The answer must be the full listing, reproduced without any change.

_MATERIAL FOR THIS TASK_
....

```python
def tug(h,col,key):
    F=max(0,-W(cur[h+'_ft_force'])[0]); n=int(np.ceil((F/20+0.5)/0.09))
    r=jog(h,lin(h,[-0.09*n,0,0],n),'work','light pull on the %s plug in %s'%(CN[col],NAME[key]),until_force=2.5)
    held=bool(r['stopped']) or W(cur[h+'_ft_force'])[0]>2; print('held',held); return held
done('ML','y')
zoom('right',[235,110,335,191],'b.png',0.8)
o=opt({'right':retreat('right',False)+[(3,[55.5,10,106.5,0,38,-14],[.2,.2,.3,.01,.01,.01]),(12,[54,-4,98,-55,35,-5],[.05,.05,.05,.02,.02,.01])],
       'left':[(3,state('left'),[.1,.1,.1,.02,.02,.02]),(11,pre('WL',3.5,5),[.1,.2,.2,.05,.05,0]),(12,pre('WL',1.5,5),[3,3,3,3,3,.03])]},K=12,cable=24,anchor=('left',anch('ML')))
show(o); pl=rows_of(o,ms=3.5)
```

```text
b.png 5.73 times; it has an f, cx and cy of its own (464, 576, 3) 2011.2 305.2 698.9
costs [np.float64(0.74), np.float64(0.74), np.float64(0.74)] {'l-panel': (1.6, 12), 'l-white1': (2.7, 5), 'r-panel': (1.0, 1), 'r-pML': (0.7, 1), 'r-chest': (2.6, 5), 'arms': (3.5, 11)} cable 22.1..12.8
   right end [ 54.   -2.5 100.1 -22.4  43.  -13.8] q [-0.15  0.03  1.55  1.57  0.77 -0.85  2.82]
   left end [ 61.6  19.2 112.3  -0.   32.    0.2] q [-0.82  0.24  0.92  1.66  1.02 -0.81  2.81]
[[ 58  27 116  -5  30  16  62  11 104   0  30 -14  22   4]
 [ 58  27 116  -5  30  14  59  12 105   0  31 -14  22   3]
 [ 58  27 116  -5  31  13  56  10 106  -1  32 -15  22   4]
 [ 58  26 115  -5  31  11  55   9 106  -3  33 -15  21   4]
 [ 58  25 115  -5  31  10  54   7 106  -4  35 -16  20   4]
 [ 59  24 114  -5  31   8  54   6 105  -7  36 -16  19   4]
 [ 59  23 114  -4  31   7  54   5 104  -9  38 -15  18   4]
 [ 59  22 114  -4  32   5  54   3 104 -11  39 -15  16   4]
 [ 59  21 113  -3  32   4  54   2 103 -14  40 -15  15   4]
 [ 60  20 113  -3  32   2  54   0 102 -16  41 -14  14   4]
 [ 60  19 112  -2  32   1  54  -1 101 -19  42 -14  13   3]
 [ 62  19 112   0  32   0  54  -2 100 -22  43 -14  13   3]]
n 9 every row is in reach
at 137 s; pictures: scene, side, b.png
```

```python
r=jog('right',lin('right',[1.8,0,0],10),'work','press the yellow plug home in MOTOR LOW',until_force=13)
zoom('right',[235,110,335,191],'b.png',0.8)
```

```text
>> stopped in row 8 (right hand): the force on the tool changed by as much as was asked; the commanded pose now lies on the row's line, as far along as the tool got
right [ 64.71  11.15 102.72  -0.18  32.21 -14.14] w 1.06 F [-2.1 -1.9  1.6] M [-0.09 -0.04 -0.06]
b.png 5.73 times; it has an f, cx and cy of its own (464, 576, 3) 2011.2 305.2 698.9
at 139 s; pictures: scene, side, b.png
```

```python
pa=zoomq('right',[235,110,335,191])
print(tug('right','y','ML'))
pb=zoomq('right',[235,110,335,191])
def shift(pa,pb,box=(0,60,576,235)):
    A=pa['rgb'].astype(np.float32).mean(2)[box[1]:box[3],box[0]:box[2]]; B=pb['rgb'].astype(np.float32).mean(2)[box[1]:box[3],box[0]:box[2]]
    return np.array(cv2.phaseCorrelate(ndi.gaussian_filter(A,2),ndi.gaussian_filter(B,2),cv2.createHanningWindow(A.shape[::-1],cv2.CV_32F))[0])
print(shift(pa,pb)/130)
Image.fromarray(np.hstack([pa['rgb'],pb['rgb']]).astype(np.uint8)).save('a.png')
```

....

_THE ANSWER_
```python
def tug(h,col,key):
    F=max(0,-W(cur[h+'_ft_force'])[0]); n=int(np.ceil((F/20+0.5)/0.09))
    r=jog(h,lin(h,[-0.09*n,0,0],n),'work','light pull on the %s plug in %s'%(CN[col],NAME[key]),until_force=2.5)
    held=bool(r['stopped']) or W(cur[h+'_ft_force'])[0]>2; print('held',held); return held
done('ML','y')
zoom('right',[235,110,335,191],'b.png',0.8)
o=opt({'right':retreat('right',False)+[(3,[55.5,10,106.5,0,38,-14],[.2,.2,.3,.01,.01,.01]),(12,[54,-4,98,-55,35,-5],[.05,.05,.05,.02,.02,.01])],
       'left':[(3,state('left'),[.1,.1,.1,.02,.02,.02]),(11,pre('WL',3.5,5),[.1,.2,.2,.05,.05,0]),(12,pre('WL',1.5,5),[3,3,3,3,3,.03])]},K=12,cable=24,anchor=('left',anch('ML')))
show(o); pl=rows_of(o,ms=3.5)
```

```text
b.png 5.73 times; it has an f, cx and cy of its own (464, 576, 3) 2011.2 305.2 698.9
costs [np.float64(0.74), np.float64(0.74), np.float64(0.74)] {'l-panel': (1.6, 12), 'l-white1': (2.7, 5), 'r-panel': (1.0, 1), 'r-pML': (0.7, 1), 'r-chest': (2.6, 5), 'arms': (3.5, 11)} cable 22.1..12.8
   right end [ 54.   -2.5 100.1 -22.4  43.  -13.8] q [-0.15  0.03  1.55  1.57  0.77 -0.85  2.82]
   left end [ 61.6  19.2 112.3  -0.   32.    0.2] q [-0.82  0.24  0.92  1.66  1.02 -0.81  2.81]
[[ 58  27 116  -5  30  16  62  11 104   0  30 -14  22   4]
 [ 58  27 116  -5  30  14  59  12 105   0  31 -14  22   3]
 [ 58  27 116  -5  31  13  56  10 106  -1  32 -15  22   4]
 [ 58  26 115  -5  31  11  55   9 106  -3  33 -15  21   4]
 [ 58  25 115  -5  31  10  54   7 106  -4  35 -16  20   4]
 [ 59  24 114  -5  31   8  54   6 105  -7  36 -16  19   4]
 [ 59  23 114  -4  31   7  54   5 104  -9  38 -15  18   4]
 [ 59  22 114  -4  32   5  54   3 104 -11  39 -15  16   4]
 [ 59  21 113  -3  32   4  54   2 103 -14  40 -15  15   4]
 [ 60  20 113  -3  32   2  54   0 102 -16  41 -14  14   4]
 [ 60  19 112  -2  32   1  54  -1 101 -19  42 -14  13   3]
 [ 62  19 112   0  32   0  54  -2 100 -22  43 -14  13   3]]
n 9 every row is in reach
at 137 s; pictures: scene, side, b.png
```

```python
r=jog('right',lin('right',[1.8,0,0],10),'work','press the yellow plug home in MOTOR LOW',until_force=13)
zoom('right',[235,110,335,191],'b.png',0.8)
```

```text
>> stopped in row 8 (right hand): the force on the tool changed by as much as was asked; the commanded pose now lies on the row's line, as far along as the tool got
right [ 64.71  11.15 102.72  -0.18  32.21 -14.14] w 1.06 F [-2.1 -1.9  1.6] M [-0.09 -0.04 -0.06]
b.png 5.73 times; it has an f, cx and cy of its own (464, 576, 3) 2011.2 305.2 698.9
at 139 s; pictures: scene, side, b.png
```

```python
pa=zoomq('right',[235,110,335,191])
print(tug('right','y','ML'))
pb=zoomq('right',[235,110,335,191])
def shift(pa,pb,box=(0,60,576,235)):
    A=pa['rgb'].astype(np.float32).mean(2)[box[1]:box[3],box[0]:box[2]]; B=pb['rgb'].astype(np.float32).mean(2)[box[1]:box[3],box[0]:box[2]]
    return np.array(cv2.phaseCorrelate(ndi.gaussian_filter(A,2),ndi.gaussian_filter(B,2),cv2.createHanningWindow(A.shape[::-1],cv2.CV_32F))[0])
print(shift(pa,pb)/130)
Image.fromarray(np.hstack([pa['rgb'],pb['rgb']]).astype(np.uint8)).save('a.png')
```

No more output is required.